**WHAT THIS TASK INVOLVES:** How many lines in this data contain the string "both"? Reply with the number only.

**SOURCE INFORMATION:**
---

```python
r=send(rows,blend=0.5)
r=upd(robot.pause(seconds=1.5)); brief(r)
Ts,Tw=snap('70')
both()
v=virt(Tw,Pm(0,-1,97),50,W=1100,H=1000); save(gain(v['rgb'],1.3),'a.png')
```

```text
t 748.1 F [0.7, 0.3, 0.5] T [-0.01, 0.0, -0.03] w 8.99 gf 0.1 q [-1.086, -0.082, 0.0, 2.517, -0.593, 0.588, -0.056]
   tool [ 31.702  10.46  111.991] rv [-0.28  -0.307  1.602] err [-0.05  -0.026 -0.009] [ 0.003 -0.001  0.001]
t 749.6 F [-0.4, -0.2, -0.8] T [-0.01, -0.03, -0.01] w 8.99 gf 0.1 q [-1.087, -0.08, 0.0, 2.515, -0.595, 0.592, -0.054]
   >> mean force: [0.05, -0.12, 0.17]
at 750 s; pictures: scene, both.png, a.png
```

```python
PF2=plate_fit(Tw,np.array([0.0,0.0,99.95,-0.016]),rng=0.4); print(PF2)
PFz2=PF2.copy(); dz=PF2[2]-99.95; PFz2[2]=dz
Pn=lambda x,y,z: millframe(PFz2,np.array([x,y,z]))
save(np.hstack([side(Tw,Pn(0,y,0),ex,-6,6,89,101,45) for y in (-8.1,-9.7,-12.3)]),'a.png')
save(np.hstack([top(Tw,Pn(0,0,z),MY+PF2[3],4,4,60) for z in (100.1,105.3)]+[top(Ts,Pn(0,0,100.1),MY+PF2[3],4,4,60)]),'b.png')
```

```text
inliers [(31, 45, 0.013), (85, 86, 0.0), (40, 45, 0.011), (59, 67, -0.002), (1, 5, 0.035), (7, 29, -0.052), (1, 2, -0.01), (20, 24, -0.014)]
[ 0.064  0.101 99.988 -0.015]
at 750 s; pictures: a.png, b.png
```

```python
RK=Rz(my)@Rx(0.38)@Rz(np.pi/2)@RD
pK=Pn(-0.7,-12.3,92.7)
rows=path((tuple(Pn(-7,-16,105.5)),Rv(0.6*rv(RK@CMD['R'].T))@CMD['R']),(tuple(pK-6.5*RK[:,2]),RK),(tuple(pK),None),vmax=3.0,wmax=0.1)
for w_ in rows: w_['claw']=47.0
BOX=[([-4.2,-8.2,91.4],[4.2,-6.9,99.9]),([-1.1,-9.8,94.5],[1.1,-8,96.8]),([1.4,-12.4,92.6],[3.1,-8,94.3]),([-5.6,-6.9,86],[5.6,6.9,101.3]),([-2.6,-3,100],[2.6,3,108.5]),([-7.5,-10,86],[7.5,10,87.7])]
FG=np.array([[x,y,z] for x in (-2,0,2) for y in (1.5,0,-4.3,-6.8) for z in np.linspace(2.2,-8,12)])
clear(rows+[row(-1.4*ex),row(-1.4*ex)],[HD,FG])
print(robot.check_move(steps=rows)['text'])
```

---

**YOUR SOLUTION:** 2